Pero vuelve a mirarme, buscando, y yo le doy a cambio unos ojos tan cansados de

todo que prefiere esquivarlos. Sabe lo que le están diciendo, le están rogando que

coma, que no lo desprecie, que sea buena, que no le cuesta nada.

Él sigue con el plato frente a su cara. Sabe que si se él se enoja voy a reclamarle

“¿Por qué no comiste? Le hubieras hecho caso, tonta”.

Vuelve a buscar mis ojos, con la urgencia del miedo, no puede resistir por más

tiempo, necesita que me ponga de su lado.

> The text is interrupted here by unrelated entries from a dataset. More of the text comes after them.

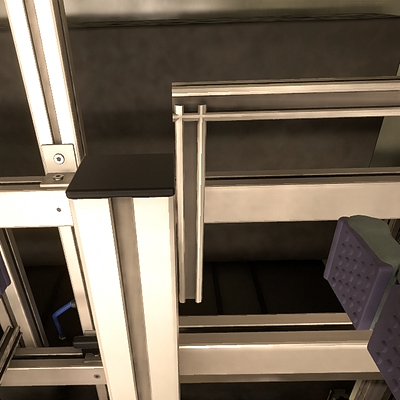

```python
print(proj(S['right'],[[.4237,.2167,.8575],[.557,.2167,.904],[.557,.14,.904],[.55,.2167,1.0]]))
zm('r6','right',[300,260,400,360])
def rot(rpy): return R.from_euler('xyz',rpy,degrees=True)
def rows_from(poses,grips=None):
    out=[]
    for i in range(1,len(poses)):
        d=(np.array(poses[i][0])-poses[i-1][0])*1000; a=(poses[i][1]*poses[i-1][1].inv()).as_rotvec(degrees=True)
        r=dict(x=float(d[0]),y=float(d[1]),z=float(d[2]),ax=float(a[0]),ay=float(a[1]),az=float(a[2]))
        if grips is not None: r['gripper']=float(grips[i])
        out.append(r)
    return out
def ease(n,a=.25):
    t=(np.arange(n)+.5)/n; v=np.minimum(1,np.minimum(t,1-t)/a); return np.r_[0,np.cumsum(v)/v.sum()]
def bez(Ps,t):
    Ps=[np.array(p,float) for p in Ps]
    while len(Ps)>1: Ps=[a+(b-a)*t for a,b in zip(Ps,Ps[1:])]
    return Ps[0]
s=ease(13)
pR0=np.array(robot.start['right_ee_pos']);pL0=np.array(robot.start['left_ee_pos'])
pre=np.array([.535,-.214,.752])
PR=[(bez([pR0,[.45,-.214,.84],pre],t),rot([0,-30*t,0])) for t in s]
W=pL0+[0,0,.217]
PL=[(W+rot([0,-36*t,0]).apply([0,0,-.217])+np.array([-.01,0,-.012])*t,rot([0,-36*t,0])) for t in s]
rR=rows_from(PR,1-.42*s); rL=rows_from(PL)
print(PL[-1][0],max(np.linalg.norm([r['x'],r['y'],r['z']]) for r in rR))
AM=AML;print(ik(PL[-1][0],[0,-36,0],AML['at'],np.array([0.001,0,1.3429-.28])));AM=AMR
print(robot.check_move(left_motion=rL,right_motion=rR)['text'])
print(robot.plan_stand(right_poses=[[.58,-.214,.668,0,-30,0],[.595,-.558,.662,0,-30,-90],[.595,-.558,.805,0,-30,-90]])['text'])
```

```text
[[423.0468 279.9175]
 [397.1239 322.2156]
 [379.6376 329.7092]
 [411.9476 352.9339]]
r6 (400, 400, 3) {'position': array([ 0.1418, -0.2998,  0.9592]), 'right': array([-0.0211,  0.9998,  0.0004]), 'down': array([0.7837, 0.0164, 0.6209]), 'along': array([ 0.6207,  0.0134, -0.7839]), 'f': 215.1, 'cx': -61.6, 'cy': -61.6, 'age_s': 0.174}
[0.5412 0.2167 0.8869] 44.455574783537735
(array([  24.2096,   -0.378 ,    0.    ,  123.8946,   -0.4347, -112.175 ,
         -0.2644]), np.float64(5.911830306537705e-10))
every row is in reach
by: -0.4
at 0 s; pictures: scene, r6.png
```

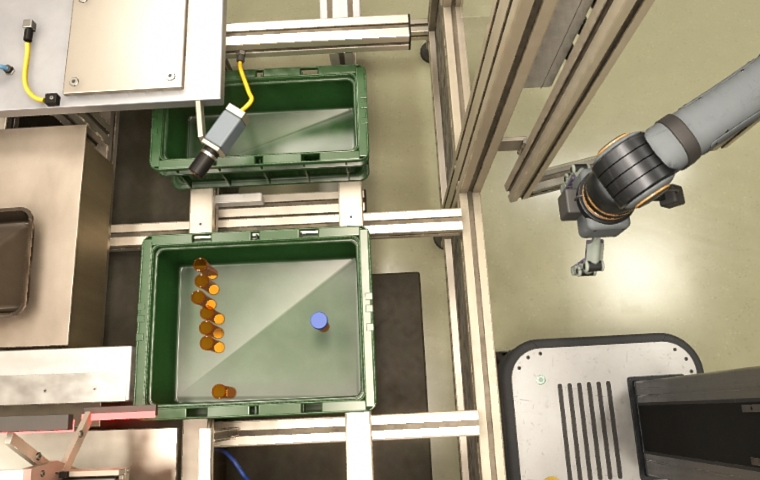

No puedo. La tormenta ya se está sintiendo en el aire. Mi bote salvavidas se va

poblando de fantasmas. Inclino mi cabeza hacia un costado, en un gesto que

implora clemencia.

Laura toma la factura y se la lleva la boca. Él se muestra satisfecho.

-Le dije al panadero que ésas eran para mi princesa- te dice, mientras te acaricia

la mejilla con un gesto tan parecido a la ternura que confunde

¿Viste que fácil? Es sólo una factura Laurita, no era para tanto.

El gallo vuelve a cantar. A deshora. Por tercera y última vez.